Cherríe Moraga Explained

Cherríe L. Moraga
Birth Date:25 September 1952
Birth Place:Los Angeles, California, U.S.
Education:Immaculate Heart College
Alma Mater:San Francisco State University
Notableworks:This Bridge Called My Back (1981); Loving in the War Years (1983); Waiting in the Wings (1997); A Xicana Codex of Changing Consciousness (2011); Native Country of the Heart (2018)
Partner:Celia Herrera Rodríguez
Awards:Critics' Circle; PEN West; American Book Award

Cherríe Moraga[1] (born September 25, 1952) is a Xicana feminist, writer, activist, poet, essayist, and playwright.[2] [3] She is part of the faculty at the University of California, Santa Barbara in the Department of English since 2017, and in 2022 became a distinguished professor.
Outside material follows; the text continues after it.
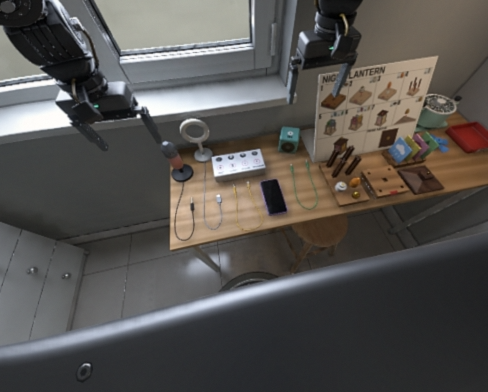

Moraga is also a founding member of the social justice activist group La Red Xicana Indígena, which is network fighting for education, culture rights, and Indigenous Rights.[4] In 2017, she co-founded, with Celia Herrera Rodríguez, Las Maestras Center for Xicana Indigenous Thought, Art, and Social Practice, located on the campus of UC Santa Barbara.

Early life

Moraga was born on September 25, 1952, in Los Angeles County, California.[5] In her 1979 article "La Guera", she wrote of her experiences growing up as a child of a white man and a Mexican woman, stating that "it is frightening to acknowledge that I have internalized a racism and classism, where the object of oppression not only someone outside of my skin, but the someone inside my skin."[6] [7] Moraga has cited her mother as her main inspiration to become a writer, stating that she was an eminent storyteller.[8]
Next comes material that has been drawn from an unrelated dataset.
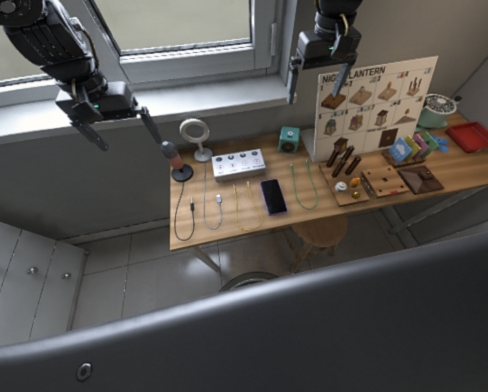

Moraga attended Immaculate Heart College in Los Angeles, gaining a graduated bachelor's degree in English in 1974. Soon after attending, she enrolled in a writing class at the Women's Building and produced her first lesbian poems.[9] In 1977, she moved to San Francisco, where she supported herself as a waitress, became politically active as a burgeoning feminist, and discovered the feminism of women of color. She earned her master's degree in Feminist Writings from San Francisco State University in 1980.[10]

Writing and themes

Themes in her writing include the intersections of gender, sexuality, and race, particularly in cultural production by women of color. Moraga's work was featured in tatiana de la tierra's Latina lesbian magazine Esto no tiene nombre, which sought to inform and empower Latina lesbians through the work of writers like Moraga.[11]

Sexuality

Moraga is openly gay, having come out as a lesbian after her college years. In "La Guera", Moraga compared the discrimination she experienced as a lesbian to her mother's experiences being a poor, uneducated Mexican woman, stating that “My lesbianism is the avenue through which I have learned the most about silence and oppression, and it continues to be the most tactile reminder to me that we are not free human beings”. After coming out, Moraga began writing more heavily and became involved with the feminist movement. In Loving in the War Years, Moraga cites Capitalist Patriarchy: A Case for Socialist Feminism as an inspiration when realizing her intersecting identity as a Chicana lesbian, saying: "The appearance of these sisters' words in print, as lesbians of color, suddenly made it viable for me to put my Chicana and lesbian self in the center of my movement."[12]

Career

Literature and writing

Moraga co-edited the anthology This Bridge Called My Back: Writings by Radical Women of Color with Gloria Anzaldúa, and the first edition was published in 1981 by Persephone Press.[13]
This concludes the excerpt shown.